Ungarns Regierungspartei Fidesz legt ein Gesetz vor, das Kritiker des Orban-Systems mit weit auslegbaren Regelungen mundtot machen kann. Opposition und unabhängige Medien sprechen von der "Putinisierung" des Landes.

Ein Mann in Anzug (Viktor Orban) blickt verunsichert umher
Fürchtet einen Machtverlust: Ungarns Premier Viktor OrbanBild: Ludovic Marin/AFP/Getty Images

Viktor Orban nannte sie "Wanzen, die überwintert haben". Er versprach, sie zu "liquidieren", während eines "Großreinemachens an Ostern". Gemeint waren Journalisten und zivile Aktivisten, die "mit korrupten Dollars Ungarns Souveränität verletzen" - eine Sprachregelung für alle, die Orban und sein Regime in irgendeiner Weise kritisieren.

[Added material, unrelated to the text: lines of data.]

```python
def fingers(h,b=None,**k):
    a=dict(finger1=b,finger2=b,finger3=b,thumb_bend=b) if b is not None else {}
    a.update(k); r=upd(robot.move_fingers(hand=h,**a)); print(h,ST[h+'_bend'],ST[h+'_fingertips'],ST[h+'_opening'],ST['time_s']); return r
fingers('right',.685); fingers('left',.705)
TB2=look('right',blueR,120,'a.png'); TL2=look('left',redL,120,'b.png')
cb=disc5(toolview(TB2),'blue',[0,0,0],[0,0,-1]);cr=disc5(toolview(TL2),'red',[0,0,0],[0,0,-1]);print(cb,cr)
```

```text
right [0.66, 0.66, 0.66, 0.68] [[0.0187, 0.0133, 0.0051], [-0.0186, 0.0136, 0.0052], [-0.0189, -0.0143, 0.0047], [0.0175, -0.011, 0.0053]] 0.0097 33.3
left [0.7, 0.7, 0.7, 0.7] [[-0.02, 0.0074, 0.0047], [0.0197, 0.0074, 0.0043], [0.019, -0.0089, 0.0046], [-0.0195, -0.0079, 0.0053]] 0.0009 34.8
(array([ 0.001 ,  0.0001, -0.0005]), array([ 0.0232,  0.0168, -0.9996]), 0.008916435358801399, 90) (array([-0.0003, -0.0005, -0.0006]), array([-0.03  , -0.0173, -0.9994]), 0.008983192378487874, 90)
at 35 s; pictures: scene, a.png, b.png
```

Mit etwas Verspätung ist es nun soweit: Orbans Partei Fidesz hat einen Gesetzentwurf zum "Großreinemachen" und "Liquidieren" vorgelegt. Und der hat es in sich. So sehr, dass Telex, Ungarns größtes unabhängiges News-Portal, sonst in seiner Wortwahl eher vorsichtig und unpathetisch, diesmal schrieb: "Wir haben Europa verlassen." Dazu zeigte das Portal die Grafik einer schwarzen Stiefelsohle, auf der das Logo von Orbans Regierungspartei Fidesz und das des russischen Inlandsgeheimdiensts FSB prangen.

Tatsächlich würden mit dem in der Nacht zum Mittwoch (14.05.2025) vorgelegten Gesetzentwurf in Ungarn russische Verhältnisse geschaffen werden. Der Entwurf trägt den harmlosen Namen "Über die Transparenz des öffentlichen Lebens". Er sieht ein strenges Vorgehen gegen alle Organisationen vor, die "Ungarns Souveränität dadurch verletzten, dass sie mit ausländischer Unterstützung eine Tätigkeit ausführen, die das öffentliche Leben beeinflusst".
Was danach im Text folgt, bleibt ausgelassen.